Pubblicato il 29/08/2022

N. 05523/2022 REG.PROV.COLL.

N. 05276/2021 REG.RIC.

REPUBBLICA ITALIANA

IN NOME DEL POPOLO ITALIANO

Il Tribunale Amministrativo Regionale della Campania

(Sezione Prima)

ha pronunciato la presente

SENTENZA

sul ricorso numero di registro generale 5276 del 2021, integrato da motivi aggiunti, proposto da
-OSIS-., in persona del legale rappresentante pro tempore,-OSIS-, rappresentato e difeso dagli avvocati S V, D C, C M, con recapito digitale come da PEC da Registri di -OSIS-zia;

contro

- Ministero dell'Interno, in persona del Ministro pro tempore,
- Prefettura - Ufficio Territoriale del Governo (UTG) di Napoli, in persona del Prefetto pro tempore,
rappresentati e difesi dall'Avvocatura Distrettuale Napoli, domiciliataria ex lege in Napoli, via Diaz 11 e con recapito digitale come da PEC da Registri di giustizia;

per l'annullamento

Riguardo al ricorso introduttivo ed al ricorso per motivi aggiunti:

- del provvedimento, prot. n. -OSIS-del 21 settembre 2021, notificato alla società -OSIS- a mezzo PEC in pari data, col quale il Prefetto di Napoli ha disposto il rigetto dell'istanza di iscrizione nell’Elenco dei fornitori a white list inoltrata dalla ricorrente;

-del verbale -OSIS-del -OSIS- del Gruppo Ispettivo antimafia ha proposto l'adozione del provvedimento interdittivo nei confronti della società ricorrente, richiamato nel medesimo provvedimento;

- della comunicazione prot. n.

0-OSIS- del 21 settembre 2021 con la quale la Prefettura di Napoli ha comunicato a mezzo PEC il provvedimento interdittivo antimafia ai sensi degli artt. 84 e 91 del d.lgs. n. 159/2011 alla società -OSIS-;

- della nota prot. n. -OSIS- del 3 settembre 2021 della Questura di Napoli;

- di ogni altro atto connesso e presupposto del provvedimento impugnato, eventualmente adottato in sede istruttoria e allo stato non conosciuto;


Visti il ricorso, i motivi aggiunti e i relativi allegati;

Visti gli atti di costituzione in giudizio del Ministero dell'Interno e della Prefettura – UTG di Napoli;

Visti l’ordinanza presidenziale n. 1309 del 10 dicembre 2021 ed i relativi adempimenti;

Visti tutti gli atti della causa;

Relatore nell'udienza pubblica del giorno 25 maggio 2022 il dott. G P e uditi per le parti i difensori come specificato nel verbale;

Ritenuto e considerato in fatto e diritto quanto segue.


FATTO

1.- La società ricorrente, -OSIS-s. ha per oggetto le seguenti attività : “ realizzazione di opere e lavori edili, pubblici e privati di ogni genere, in particolare la costruzione, ristrutturazione, restauro e manutenzione di edifici civili, industriali e monumentali ivi compresi tutte le opere connesse ed accessorie, nonché opere relative a demolizioni e sterri;
il noleggio di attrezzature e macchine edili, la locazione (non finanziaria) di autoveicoli, motocicli ed imbarcazioni in genere, incluso il charter nautico, nonché il commercio, l'importazione e l'esportazione di autoveicoli, aeromobili ed imbarcazioni”.
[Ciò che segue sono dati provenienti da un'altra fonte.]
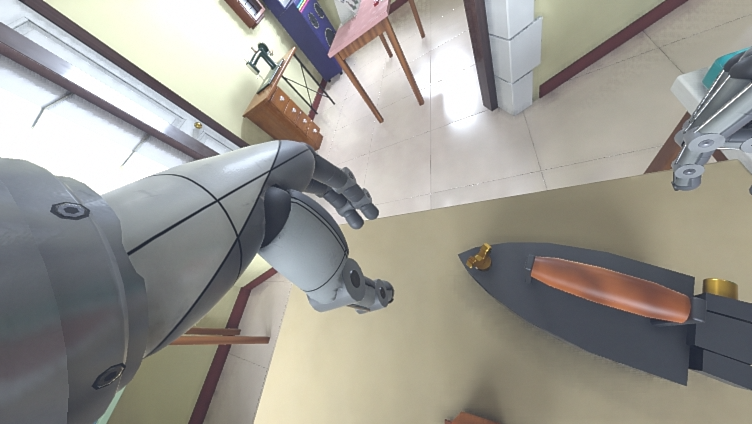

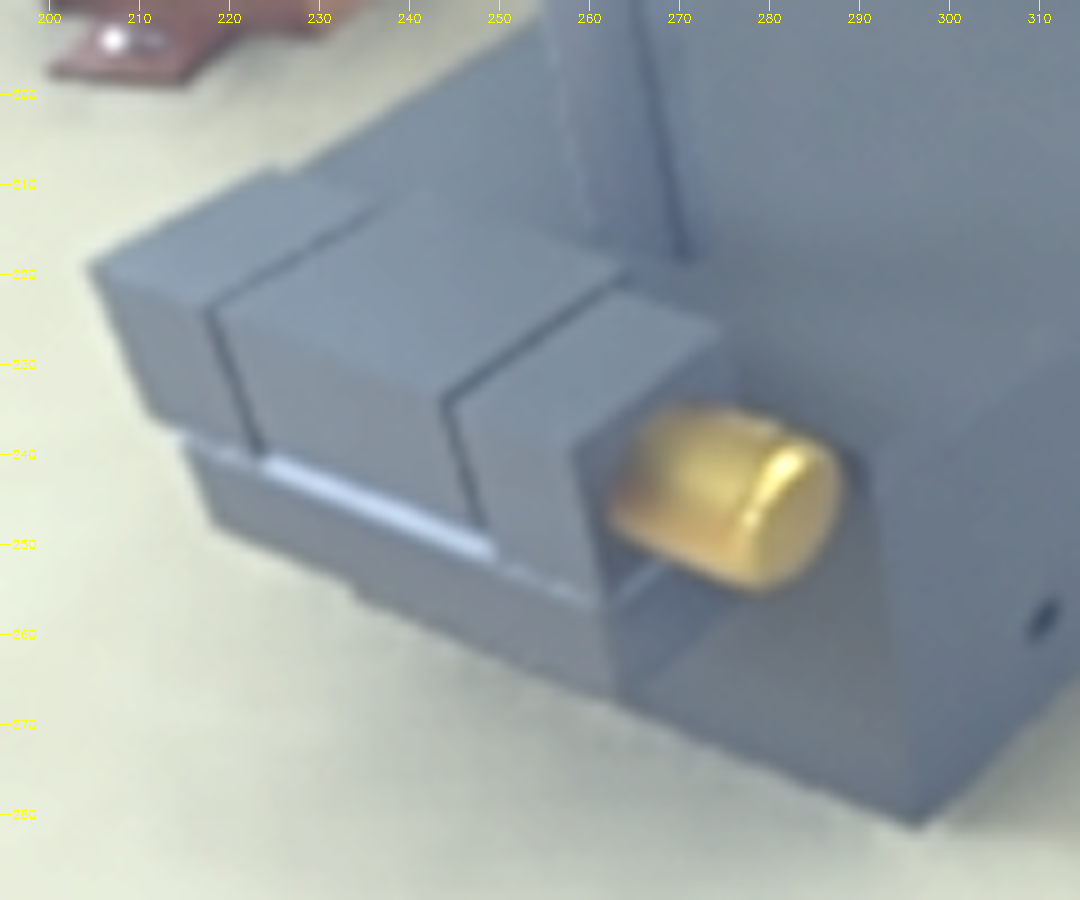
In data 19 febbraio 2021, la società ricorrente ha chiesto alla Prefettura di Napoli di essere iscritta nell’elenco provinciale dei fornitori, prestatori di servizi ed esecutori non soggetti a tentativo di infiltrazione mafiosa, di cui all'articolo 1, comma 52, della legge 6 novembre 2012, n. 190 ed al d.p.c.m. 18 aprile 2013 (cd White list), il Regolamento contenente le modalità per l'istituzione e

La Prefettura, col provvedimento prot. n. -OSIS-del 21 settembre 2021 ha opposto il proprio diniego Alla richiesta;
con nota prot. n. -OSIS- del 21 settembre 2021 ha quindi comunicato alla ricorrente l’adozione del provvedimento interdittivo antimafia, ai sensi degli artt. 84 e 91 d. lgs. 159/2011.
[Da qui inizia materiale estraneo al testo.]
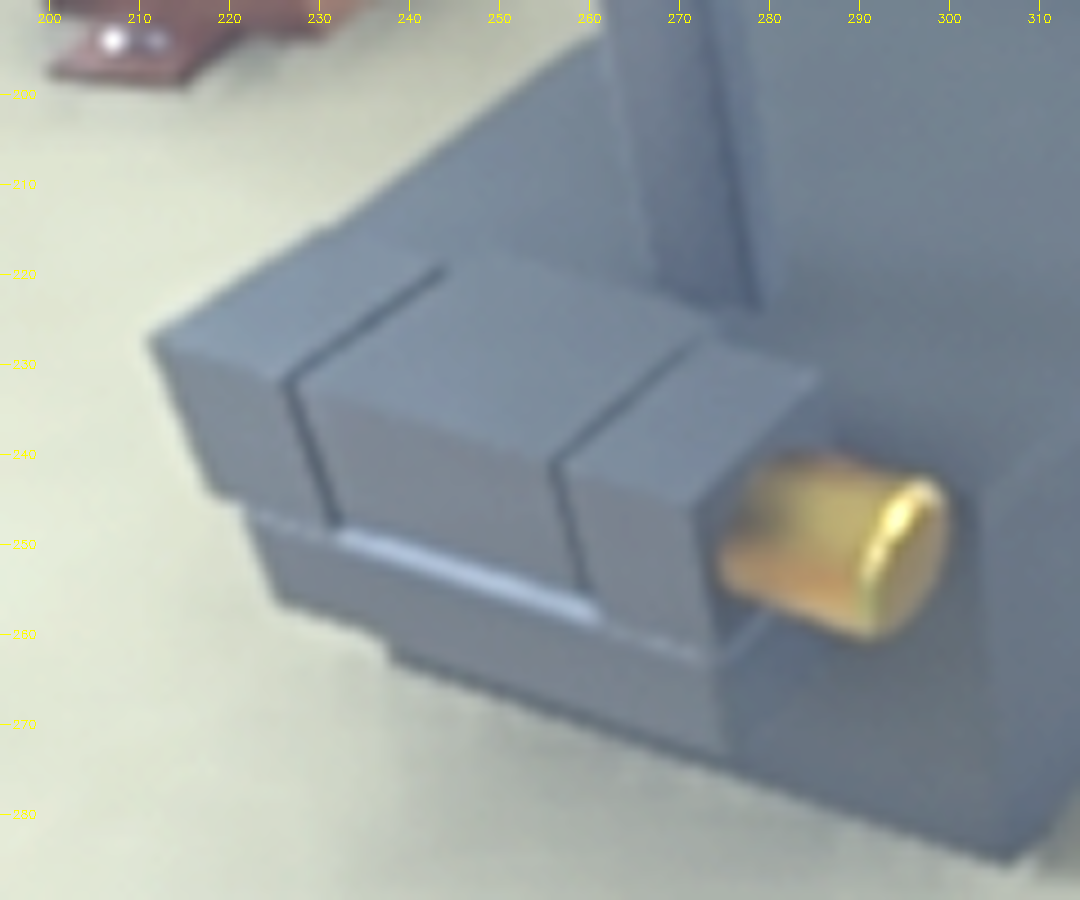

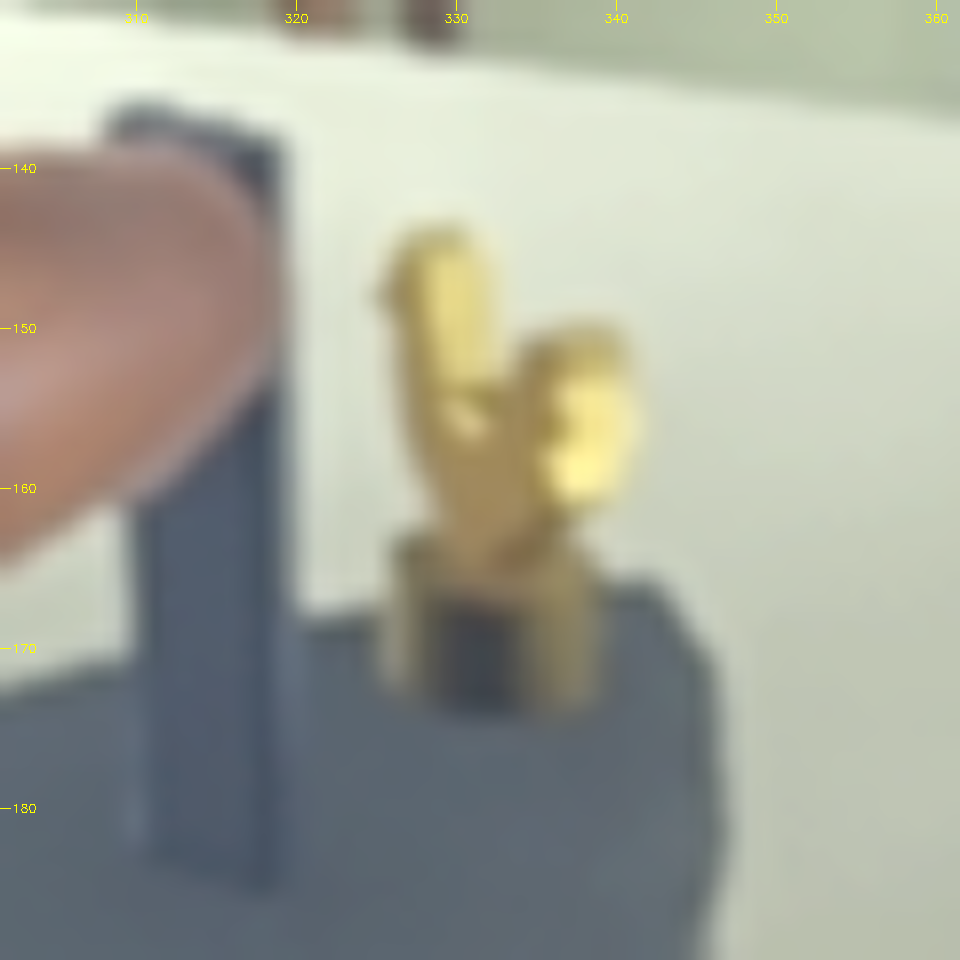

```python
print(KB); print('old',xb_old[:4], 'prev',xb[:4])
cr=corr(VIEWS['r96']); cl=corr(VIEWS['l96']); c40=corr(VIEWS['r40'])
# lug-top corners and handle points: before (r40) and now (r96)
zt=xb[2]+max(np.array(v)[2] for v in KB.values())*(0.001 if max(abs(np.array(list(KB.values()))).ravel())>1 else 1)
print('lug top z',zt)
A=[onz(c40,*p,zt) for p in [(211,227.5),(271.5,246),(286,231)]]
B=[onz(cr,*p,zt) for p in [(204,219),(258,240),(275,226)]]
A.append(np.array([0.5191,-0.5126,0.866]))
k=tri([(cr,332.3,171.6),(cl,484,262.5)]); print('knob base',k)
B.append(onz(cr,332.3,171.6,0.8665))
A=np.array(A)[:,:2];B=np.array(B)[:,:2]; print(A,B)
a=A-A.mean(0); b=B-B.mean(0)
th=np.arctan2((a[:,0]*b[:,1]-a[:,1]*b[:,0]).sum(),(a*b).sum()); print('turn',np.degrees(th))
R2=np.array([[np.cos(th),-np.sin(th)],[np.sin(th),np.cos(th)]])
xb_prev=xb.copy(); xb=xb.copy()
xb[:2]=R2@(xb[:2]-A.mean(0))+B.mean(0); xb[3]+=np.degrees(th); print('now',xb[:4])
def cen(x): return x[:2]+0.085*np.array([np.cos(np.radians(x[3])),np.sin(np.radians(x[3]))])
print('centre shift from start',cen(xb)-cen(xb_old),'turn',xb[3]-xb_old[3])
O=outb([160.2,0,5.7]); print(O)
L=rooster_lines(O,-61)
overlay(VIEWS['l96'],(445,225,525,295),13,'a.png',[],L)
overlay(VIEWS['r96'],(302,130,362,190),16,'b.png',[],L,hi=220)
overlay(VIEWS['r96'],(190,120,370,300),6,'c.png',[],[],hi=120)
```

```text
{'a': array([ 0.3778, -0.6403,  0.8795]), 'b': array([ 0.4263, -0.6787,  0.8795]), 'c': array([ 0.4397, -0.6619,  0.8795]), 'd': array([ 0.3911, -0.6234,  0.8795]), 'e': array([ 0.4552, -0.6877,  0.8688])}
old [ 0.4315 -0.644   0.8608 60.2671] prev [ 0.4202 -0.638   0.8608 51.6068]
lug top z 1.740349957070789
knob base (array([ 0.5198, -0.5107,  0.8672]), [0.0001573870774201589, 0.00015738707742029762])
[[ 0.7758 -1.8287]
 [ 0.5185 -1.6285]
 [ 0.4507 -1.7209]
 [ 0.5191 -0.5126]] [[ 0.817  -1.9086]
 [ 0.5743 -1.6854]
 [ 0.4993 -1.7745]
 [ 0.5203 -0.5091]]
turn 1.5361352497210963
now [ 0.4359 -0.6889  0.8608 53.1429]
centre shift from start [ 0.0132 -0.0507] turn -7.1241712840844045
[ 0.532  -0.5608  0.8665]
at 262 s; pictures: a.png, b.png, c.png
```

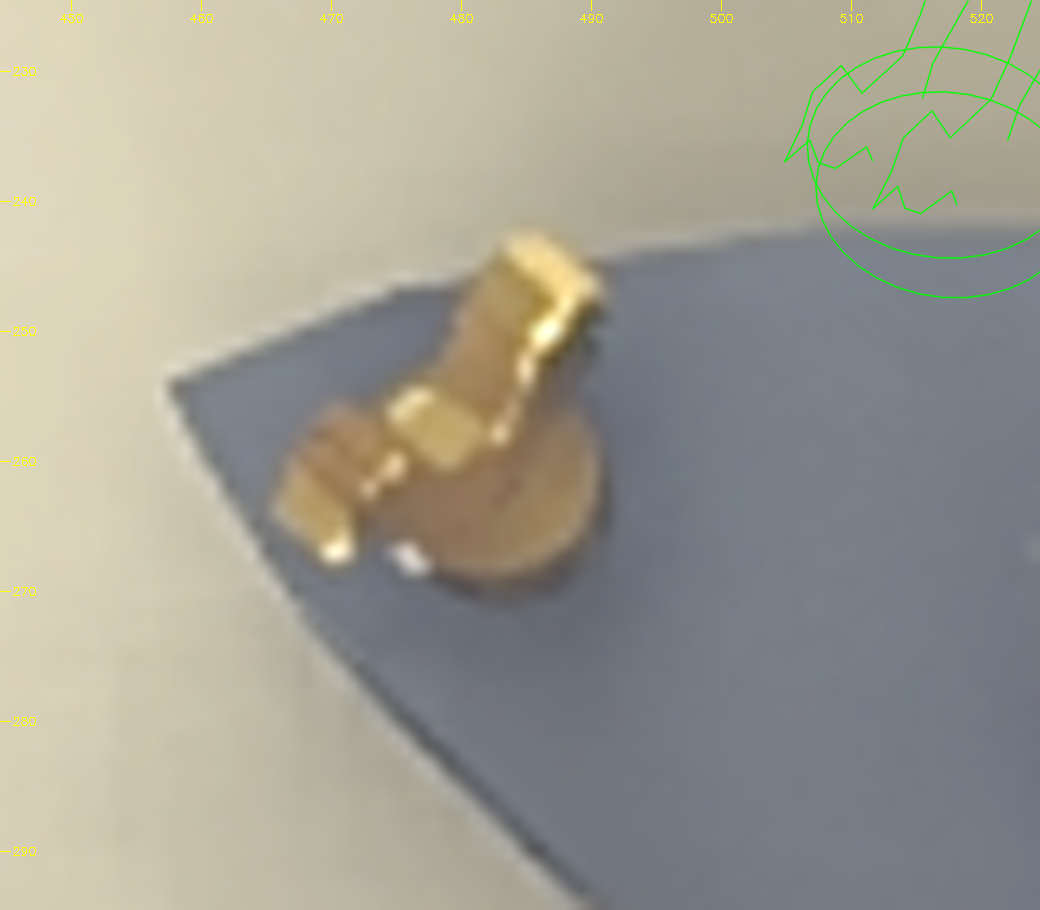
2.- Avverso le menzionate determinazioni la società -OSIS- ha proposto l’odierno ricorso introduttivo, formulando le seguenti censure:

1) violazione dell’art. 3 d.p.c.m. 18 aprile 2013 () come aggiornato con il d.p.c.m. 26 novembre 2016;
violazione dell’art. 1, comma 52, della l. n. 190/2012;
violazione dell’art. 10 bis della l. n. 241/1990 e della legge n. 241/1990 in tema di garanzie partecipative al procedimento amministrativo.
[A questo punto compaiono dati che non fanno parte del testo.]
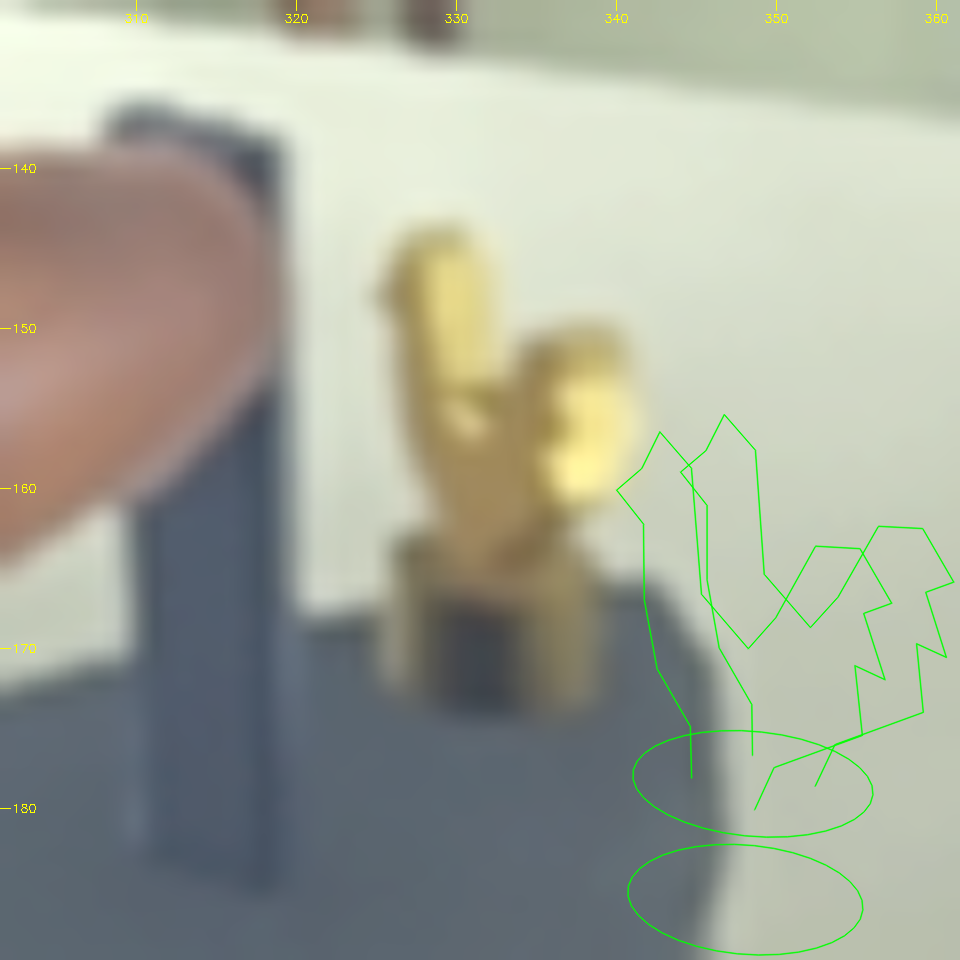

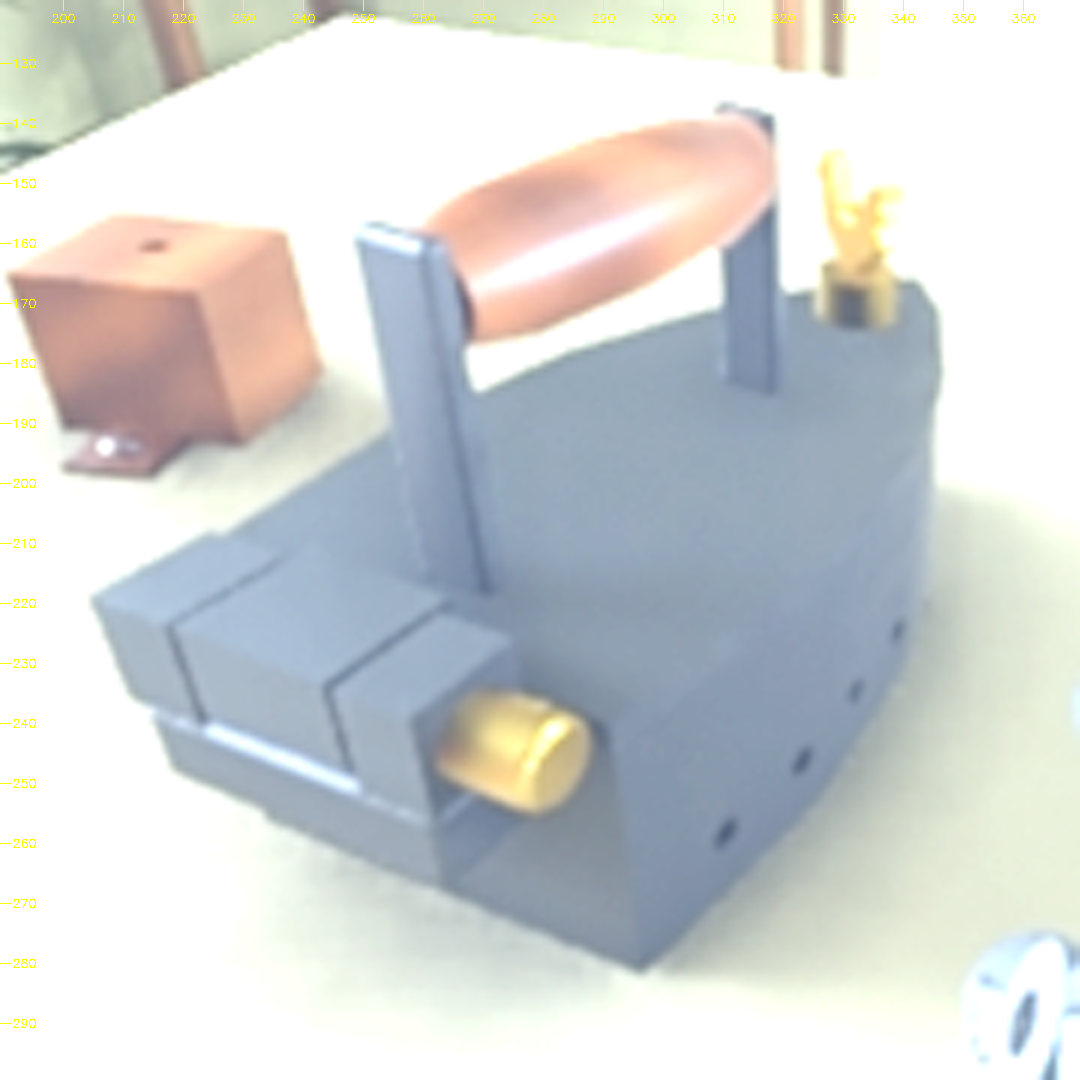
Nell’emettere l’impugnato diniego, la Prefettura di Napoli non ha inoltrato alla società ricorrente la comunicazione dei motivi ostativi all’adozione del provvedimento favorevole, così come imposto dalla peculiare normativa di settore, in particolare l’art. 3 d.p.c.m. del 18 aprile 2013.

2) violazione degli artt. 84, 86, 86 bis e 91 del d. lgs n. 159/2011;
violazione dell’art. 1, comma 52, l. n. 190/2012;
violazione della circolare del Ministro dell’interno del 27 marzo 2018 n. 1101/119/20(8);
violazione degli artt. 27, 41, 42 e 97 della Cost.;
difetto di motivazione violazione e falsa applicazione dell’art. 3 della legge n. 241/1990;
motivazione illogica e incongruente rispetto alle informazioni assunte. Eccesso di potere per difetto di istruttoria, per erroneità e inesistenza dei presupposti di fatto e di diritto;
eccesso di potere per travisamento dei fatti.

La Prefettura di Napoli si sarebbe appiattita acriticamente sulle risultanze del verbale -OSIS-del 15 settembre 2021 redatto dal Gruppo Ispettivo Antimafia (GIA), il quale, a sua volta, si è limitato a rinviare alle risultanze – ormai datate e non attuali – dell’istruttoria che aveva condotto a suo tempo la Prefettura di Caserta ad emettere un’altra interdittiva antimafia nei confronti della società -OSIS-

La Prefettura di Napoli non avrebbe quindi valutato la posizione attuale di -OSIS-né tantomeno ha fornito le motivazioni in relazione alla permanenza delle risultanze istruttorie effettuate a suo tempo dalla Prefettura di Caserta.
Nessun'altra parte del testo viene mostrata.